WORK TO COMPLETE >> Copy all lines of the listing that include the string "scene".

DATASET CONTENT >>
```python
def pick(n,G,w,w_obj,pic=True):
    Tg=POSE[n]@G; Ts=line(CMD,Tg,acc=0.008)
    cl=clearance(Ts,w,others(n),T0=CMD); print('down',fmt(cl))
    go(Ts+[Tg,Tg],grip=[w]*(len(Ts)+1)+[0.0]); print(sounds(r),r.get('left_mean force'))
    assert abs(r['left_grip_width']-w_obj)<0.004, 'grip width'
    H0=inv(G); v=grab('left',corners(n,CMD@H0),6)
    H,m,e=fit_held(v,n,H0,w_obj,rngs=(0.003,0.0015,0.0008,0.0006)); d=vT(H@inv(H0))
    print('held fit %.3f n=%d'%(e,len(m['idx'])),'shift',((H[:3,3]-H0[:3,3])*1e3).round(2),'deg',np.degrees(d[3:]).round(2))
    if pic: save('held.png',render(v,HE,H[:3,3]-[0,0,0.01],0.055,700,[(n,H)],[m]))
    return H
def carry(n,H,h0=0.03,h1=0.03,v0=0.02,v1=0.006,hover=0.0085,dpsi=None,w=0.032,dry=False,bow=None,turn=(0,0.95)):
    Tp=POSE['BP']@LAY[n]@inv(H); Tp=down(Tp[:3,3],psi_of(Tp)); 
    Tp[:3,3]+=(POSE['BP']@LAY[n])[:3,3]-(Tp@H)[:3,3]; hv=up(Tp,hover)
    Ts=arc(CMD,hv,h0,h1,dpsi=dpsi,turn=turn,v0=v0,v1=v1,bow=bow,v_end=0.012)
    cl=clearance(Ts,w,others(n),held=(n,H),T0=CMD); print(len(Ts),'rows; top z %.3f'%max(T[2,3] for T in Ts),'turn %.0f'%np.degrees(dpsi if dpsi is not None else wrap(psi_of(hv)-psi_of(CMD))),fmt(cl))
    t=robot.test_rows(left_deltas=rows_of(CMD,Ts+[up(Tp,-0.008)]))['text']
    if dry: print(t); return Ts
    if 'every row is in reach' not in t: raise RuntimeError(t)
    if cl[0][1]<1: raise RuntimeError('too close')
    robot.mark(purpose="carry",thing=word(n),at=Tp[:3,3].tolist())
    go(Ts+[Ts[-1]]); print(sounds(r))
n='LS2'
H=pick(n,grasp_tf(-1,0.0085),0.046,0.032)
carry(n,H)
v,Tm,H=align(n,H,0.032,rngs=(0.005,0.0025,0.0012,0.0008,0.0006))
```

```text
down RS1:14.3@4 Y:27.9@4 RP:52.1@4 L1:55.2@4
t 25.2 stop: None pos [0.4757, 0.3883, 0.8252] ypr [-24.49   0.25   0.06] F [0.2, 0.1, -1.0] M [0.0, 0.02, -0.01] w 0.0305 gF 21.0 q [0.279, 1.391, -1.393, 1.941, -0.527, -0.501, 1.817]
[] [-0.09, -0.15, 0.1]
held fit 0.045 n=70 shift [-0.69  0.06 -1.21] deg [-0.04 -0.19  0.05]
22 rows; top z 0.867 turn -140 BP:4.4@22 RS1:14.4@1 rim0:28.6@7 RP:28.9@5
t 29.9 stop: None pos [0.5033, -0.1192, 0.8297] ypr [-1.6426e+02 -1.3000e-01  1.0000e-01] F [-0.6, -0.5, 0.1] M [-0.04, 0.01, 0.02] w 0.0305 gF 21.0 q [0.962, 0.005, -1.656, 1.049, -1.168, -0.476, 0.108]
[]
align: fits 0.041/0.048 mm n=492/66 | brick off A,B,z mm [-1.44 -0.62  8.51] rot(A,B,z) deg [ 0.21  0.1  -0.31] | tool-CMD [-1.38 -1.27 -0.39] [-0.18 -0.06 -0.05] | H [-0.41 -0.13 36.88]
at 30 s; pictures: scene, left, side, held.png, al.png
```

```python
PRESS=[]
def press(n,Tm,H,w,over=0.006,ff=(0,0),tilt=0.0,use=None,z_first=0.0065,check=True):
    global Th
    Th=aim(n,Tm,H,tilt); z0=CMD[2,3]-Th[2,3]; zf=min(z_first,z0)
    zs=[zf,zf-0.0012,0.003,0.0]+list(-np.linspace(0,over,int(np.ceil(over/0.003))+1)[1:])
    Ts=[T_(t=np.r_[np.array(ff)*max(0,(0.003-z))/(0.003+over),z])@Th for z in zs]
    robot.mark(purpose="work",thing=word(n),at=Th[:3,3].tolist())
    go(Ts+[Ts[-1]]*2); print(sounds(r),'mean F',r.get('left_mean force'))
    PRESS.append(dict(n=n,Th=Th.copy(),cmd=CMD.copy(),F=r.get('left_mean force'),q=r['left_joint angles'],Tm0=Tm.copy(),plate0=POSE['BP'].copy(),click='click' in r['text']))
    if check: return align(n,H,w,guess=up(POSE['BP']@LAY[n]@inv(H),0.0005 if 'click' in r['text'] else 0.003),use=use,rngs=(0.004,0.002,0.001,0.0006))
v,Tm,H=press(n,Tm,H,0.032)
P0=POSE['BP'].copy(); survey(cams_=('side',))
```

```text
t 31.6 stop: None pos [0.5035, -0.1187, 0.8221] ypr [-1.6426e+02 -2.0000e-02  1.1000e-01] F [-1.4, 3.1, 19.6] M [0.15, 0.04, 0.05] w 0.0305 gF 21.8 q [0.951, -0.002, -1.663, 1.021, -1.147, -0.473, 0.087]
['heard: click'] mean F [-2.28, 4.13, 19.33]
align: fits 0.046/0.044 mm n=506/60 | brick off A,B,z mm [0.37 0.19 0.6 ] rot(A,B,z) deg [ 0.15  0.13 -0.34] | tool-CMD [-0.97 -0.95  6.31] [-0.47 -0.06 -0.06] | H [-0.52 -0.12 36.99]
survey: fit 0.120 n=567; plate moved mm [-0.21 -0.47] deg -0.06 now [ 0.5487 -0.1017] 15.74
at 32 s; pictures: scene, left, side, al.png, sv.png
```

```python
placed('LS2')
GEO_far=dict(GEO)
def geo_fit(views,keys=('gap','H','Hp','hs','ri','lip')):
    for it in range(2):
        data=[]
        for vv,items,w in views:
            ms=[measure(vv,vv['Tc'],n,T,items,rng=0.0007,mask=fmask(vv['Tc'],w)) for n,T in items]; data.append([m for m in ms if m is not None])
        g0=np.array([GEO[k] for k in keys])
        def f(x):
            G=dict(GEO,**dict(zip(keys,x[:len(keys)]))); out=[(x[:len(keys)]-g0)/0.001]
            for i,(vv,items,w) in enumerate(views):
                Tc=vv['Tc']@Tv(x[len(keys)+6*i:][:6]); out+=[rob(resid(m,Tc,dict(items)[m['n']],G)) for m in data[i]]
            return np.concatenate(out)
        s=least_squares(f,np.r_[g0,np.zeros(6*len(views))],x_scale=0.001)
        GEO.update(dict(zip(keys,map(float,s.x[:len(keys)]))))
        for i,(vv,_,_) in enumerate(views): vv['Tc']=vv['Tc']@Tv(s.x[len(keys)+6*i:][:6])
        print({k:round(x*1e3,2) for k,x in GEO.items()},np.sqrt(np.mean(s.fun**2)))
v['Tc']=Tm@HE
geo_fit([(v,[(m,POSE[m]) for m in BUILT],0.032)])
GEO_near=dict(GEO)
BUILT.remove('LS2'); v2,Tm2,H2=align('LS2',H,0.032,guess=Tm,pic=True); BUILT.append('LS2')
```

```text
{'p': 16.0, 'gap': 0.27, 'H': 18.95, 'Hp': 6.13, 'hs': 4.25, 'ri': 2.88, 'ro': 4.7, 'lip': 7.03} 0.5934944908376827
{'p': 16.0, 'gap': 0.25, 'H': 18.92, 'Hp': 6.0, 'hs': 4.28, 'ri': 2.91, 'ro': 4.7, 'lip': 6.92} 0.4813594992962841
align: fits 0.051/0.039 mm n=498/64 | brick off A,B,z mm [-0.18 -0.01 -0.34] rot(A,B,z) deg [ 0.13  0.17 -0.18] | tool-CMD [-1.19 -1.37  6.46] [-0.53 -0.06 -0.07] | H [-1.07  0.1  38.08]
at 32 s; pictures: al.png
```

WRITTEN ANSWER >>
at 30 s; pictures: scene, left, side, held.png, al.png
at 32 s; pictures: scene, left, side, al.png, sv.png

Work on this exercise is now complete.